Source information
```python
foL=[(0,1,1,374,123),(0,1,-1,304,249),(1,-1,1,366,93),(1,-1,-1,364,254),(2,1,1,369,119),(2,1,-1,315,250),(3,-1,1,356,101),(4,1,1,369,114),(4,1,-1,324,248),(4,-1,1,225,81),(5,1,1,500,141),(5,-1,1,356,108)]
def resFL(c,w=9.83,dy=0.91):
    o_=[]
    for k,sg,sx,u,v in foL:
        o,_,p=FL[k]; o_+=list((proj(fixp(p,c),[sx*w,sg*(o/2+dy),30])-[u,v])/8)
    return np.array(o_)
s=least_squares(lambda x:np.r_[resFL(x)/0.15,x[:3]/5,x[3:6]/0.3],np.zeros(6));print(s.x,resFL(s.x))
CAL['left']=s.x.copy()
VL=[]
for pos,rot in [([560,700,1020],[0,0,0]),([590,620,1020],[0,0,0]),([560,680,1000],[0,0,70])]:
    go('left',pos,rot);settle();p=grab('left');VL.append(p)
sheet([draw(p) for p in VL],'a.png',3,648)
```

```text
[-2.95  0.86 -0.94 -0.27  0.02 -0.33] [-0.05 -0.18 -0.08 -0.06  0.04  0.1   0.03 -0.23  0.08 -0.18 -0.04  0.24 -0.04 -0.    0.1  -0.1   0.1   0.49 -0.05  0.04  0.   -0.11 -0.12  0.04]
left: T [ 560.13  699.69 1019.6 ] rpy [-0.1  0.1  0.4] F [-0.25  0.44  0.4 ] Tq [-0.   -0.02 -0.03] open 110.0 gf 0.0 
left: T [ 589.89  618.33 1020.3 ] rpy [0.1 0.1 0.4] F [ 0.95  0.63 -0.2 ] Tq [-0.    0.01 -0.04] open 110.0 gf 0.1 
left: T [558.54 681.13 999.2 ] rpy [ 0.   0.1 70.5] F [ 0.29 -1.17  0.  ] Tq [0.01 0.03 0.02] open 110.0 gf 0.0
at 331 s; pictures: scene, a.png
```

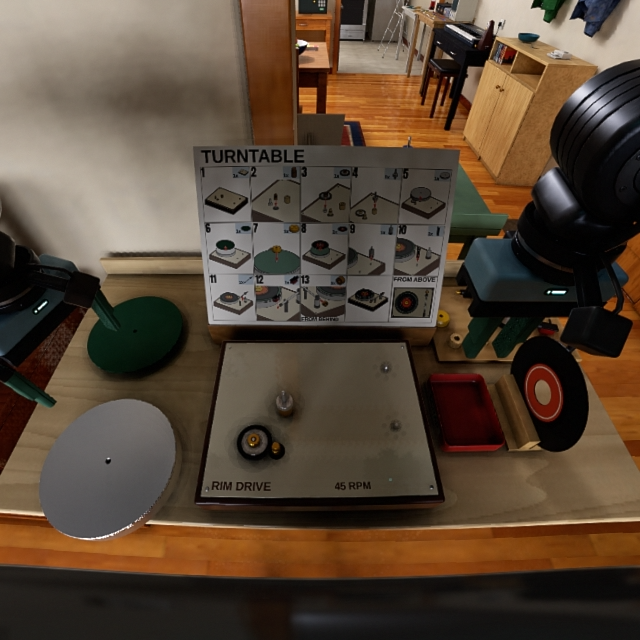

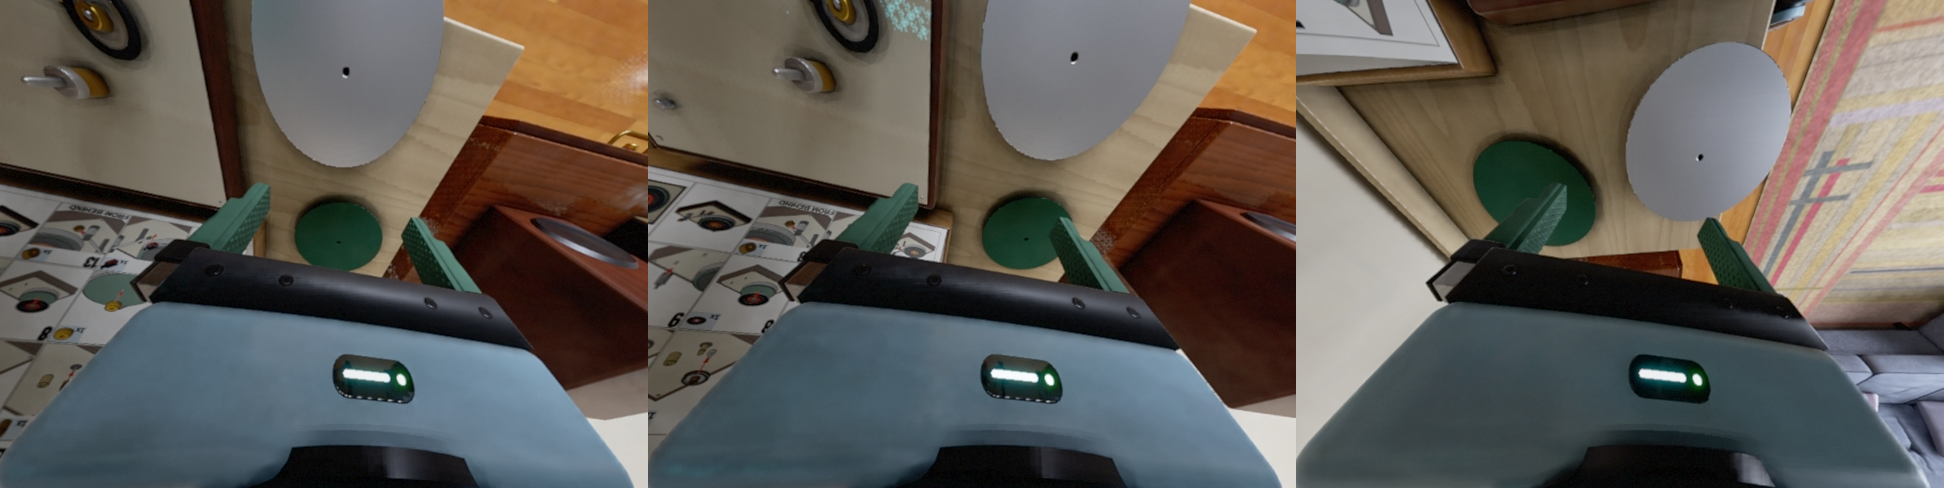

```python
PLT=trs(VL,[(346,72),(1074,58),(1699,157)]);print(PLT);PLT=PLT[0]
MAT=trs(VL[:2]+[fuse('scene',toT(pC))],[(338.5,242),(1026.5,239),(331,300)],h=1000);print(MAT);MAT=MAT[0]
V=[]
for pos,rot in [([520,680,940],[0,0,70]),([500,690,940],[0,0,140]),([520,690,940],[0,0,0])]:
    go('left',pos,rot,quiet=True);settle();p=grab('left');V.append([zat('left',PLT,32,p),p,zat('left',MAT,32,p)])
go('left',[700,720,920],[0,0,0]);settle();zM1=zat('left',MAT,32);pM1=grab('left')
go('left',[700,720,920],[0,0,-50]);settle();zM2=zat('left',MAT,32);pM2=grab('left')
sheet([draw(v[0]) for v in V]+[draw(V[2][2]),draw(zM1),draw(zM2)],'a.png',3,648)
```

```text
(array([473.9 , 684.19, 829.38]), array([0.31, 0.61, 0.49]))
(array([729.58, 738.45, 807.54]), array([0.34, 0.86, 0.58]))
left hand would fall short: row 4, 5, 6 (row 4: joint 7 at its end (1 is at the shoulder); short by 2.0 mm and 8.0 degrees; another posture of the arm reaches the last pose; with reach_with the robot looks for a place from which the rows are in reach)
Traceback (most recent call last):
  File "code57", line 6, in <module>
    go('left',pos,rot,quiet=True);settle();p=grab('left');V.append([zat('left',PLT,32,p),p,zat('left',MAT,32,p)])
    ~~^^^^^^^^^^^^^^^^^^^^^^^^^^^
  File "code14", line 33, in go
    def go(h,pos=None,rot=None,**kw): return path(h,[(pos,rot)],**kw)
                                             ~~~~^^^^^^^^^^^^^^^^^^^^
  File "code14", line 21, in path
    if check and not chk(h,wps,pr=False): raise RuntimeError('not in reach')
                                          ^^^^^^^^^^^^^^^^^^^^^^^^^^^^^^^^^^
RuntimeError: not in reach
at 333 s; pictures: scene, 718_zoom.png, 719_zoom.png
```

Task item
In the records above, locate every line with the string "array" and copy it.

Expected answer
    return np.array(o_)
(array([473.9 , 684.19, 829.38]), array([0.31, 0.61, 0.49]))
(array([729.58, 738.45, 807.54]), array([0.34, 0.86, 0.58]))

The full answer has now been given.